Mayor of Papara
- In office 19 March 2001 – 12 September 2014
- Succeeded by: Christelle Lehartel

Member of the French National Assembly for French Polynesia's 2nd constituency
- In office 20 June 2007 – 19 June 2012
- Preceded by: Beatrice Vernaudon
- Succeeded by: Jonas Tahuaitu

Member of the French Polynesian Assembly for Windward Isles
- In office 2001–2005

Personal details
- Born: 4 August 1961 (age 64) Papeete
- Party: Tahoera'a Huiraatira Ia Hau Noa A Tia Porinetia

= Bruno Sandras =

French Polynesian politician

Bruno Sandras (born 4 August 1961) is a French Polynesian politician and former Cabinet Minister. He was a member of the National Assembly of France from 2007 to 2012, representing the 2nd constituency of French Polynesia, as a member of the Union for a Popular Movement.

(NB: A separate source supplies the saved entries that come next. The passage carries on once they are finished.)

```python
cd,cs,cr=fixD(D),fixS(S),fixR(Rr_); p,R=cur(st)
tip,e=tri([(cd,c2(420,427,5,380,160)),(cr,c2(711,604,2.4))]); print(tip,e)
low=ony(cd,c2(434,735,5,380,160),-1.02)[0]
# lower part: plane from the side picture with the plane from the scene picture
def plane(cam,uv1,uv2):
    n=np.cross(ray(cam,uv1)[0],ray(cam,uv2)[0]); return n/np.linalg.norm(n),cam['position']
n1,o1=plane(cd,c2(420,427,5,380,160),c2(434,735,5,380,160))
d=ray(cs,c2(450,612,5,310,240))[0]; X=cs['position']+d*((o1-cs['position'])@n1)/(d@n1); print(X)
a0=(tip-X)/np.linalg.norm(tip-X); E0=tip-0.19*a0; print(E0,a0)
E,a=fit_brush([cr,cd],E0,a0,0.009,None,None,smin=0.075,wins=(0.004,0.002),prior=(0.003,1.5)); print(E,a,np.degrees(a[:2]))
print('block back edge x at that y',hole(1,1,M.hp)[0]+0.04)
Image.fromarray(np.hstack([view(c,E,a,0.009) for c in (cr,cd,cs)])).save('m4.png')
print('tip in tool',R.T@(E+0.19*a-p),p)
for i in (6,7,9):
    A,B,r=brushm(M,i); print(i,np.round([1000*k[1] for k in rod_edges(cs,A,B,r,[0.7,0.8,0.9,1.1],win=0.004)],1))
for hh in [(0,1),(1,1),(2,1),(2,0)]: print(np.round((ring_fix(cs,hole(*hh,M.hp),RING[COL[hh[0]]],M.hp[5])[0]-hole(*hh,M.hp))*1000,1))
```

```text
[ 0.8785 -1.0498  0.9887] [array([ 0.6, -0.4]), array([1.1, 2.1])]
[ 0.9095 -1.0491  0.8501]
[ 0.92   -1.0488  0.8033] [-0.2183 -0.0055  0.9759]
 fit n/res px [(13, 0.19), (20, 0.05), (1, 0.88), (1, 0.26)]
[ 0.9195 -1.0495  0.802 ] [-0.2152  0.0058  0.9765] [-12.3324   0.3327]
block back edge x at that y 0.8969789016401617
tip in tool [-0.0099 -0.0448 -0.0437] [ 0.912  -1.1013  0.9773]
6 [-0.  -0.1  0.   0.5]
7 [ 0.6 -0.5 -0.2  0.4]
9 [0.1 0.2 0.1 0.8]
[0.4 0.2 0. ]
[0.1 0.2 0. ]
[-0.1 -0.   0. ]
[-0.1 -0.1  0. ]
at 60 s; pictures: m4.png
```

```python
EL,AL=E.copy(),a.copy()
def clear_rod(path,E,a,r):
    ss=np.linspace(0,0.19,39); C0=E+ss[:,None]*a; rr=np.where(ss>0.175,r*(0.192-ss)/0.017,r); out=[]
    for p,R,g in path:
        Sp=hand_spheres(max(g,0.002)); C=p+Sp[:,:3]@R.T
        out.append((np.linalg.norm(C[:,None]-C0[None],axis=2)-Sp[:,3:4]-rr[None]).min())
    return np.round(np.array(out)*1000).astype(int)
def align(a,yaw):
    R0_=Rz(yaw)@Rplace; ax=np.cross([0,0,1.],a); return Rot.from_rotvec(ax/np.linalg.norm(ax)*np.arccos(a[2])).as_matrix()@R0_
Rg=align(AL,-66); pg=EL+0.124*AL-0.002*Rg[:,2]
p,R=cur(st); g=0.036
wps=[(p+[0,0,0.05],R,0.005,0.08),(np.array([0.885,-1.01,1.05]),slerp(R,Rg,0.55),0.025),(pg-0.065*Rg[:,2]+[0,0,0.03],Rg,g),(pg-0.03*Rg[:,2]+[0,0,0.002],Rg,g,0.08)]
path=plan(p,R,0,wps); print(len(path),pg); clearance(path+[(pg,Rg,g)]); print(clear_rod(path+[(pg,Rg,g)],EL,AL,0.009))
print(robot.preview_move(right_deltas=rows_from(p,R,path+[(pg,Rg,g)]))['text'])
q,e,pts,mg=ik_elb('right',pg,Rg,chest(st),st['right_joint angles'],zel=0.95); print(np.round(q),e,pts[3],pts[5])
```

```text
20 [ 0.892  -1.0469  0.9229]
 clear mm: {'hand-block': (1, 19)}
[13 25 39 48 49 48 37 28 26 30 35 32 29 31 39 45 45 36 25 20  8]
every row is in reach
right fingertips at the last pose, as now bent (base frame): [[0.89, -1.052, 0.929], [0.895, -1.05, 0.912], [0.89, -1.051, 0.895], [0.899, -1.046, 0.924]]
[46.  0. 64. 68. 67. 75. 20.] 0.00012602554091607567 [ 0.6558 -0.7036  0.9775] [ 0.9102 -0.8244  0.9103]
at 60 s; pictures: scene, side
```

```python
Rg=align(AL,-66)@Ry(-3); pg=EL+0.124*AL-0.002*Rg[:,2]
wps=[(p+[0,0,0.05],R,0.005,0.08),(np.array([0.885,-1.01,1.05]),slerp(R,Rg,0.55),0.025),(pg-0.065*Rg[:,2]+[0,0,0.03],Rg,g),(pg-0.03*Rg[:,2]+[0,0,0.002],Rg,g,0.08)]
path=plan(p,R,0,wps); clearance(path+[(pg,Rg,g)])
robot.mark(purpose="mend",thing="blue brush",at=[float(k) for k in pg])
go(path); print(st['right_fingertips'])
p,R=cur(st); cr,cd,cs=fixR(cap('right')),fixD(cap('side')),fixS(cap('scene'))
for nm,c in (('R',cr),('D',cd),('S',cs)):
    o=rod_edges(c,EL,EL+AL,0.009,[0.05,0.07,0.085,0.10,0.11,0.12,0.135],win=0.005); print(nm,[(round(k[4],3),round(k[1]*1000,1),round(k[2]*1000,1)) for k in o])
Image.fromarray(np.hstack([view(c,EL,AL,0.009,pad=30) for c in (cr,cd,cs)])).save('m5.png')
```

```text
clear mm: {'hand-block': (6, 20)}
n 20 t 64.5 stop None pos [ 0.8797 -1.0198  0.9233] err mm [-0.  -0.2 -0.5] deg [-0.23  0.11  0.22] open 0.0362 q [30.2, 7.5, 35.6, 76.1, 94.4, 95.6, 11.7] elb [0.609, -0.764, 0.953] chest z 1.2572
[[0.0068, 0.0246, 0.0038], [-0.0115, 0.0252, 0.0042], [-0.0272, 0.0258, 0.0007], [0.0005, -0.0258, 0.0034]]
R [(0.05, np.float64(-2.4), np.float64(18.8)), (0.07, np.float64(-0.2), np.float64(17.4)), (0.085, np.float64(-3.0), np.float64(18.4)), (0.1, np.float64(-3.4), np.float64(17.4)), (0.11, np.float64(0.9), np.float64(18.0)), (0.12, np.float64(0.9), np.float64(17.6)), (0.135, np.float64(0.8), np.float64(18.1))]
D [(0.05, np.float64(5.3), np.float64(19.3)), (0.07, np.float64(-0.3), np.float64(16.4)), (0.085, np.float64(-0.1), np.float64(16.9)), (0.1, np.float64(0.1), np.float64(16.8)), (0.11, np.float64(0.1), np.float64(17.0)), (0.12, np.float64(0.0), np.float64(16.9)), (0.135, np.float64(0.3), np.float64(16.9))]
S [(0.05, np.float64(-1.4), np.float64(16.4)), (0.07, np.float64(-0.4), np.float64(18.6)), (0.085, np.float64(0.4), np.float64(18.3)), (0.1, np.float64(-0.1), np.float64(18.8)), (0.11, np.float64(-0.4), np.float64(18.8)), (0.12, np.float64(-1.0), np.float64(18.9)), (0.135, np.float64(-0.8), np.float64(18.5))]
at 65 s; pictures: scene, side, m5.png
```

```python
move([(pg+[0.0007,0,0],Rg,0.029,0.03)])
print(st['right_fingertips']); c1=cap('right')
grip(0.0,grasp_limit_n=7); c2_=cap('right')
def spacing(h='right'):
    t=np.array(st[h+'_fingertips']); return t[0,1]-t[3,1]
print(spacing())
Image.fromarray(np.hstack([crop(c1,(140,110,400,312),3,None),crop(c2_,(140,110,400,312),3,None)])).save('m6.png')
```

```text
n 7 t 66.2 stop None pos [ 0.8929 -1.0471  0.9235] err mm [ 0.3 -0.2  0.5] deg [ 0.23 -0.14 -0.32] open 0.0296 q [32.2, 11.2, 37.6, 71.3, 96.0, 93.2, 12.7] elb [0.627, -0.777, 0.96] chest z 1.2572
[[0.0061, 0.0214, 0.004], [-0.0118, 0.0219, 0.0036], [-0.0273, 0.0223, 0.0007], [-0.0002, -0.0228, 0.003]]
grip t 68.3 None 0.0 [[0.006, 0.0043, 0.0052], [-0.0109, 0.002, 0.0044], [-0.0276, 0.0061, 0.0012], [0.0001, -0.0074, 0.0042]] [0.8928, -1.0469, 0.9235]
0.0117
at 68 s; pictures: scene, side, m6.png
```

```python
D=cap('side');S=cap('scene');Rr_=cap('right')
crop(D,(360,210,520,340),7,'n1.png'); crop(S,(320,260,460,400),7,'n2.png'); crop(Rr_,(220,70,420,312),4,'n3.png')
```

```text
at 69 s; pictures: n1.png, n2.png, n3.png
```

He was Mayor of papara from 2001 until 2014, when he was dismissed from office after he was convicted of corruption.

Sandras was born in Papeete in French Polynesia. After training as a lawyer, he was general secretary of the A Tia I Mua trade union confederation from 1995 to 2000. He was elected Mayor of Papara in 2001. From 2001 to 2005 he was a member of the Assembly of French Polynesia.

In February 2005 following Jean-Christophe Bouissou's resignation he was appointed to cabinet in Gaston Flosse's government, taking over Buissou's portfolios.

He was elected to the French Assembly in the 2007 French legislative election as a candidate for the UMP. In the assembly he campaigned to retain a French military presence in French Polynesia, and for compensation for French nuclear testing. In 2010 the Nouvelles de Tahiti claimed he was one of the most passive delegates in the assembly, ranking him 516th of 577 members. In 2011 he attended sittings for only 5 weeks. He stood for re-election at the 2012 election, but was eliminated in the first round. Following his departure from the national assembly he worked as a civil servant for the French Polynesian government.

He was re-elected as Mayor of Papara in 2008. In April 2009 he quit Tahoera'a Huiraatira, announcing plans to form a new party. In September 2009 he launched the Ia Hau Noa party. In February 2013, he quit the A Tia Porinetia party after a dispute over his ranking on the party list. In 2014 he was re-elected as mayor of Papara.

At the 2018 French Polynesian legislative election he attempted to establish a party list with La République En Marche!, before signing a coalition agreement with Tahoera'a Huiraatira.

==Corruption charges==
In December 2009 he was ordered to pay US$100,000 after a court found that the government had unlawfully spent public funds. The order was overturned in 2011. In October 2011 he was convicted for his involvement in the "phantom jobs" scandal and sentenced to a suspended sentence of three months imprisonment and banned from office. The conviction was upheld on appeal in 2014. A further appeal against the ban was rejected in 2015. Following the appeal he was removed as Mayor of Papara.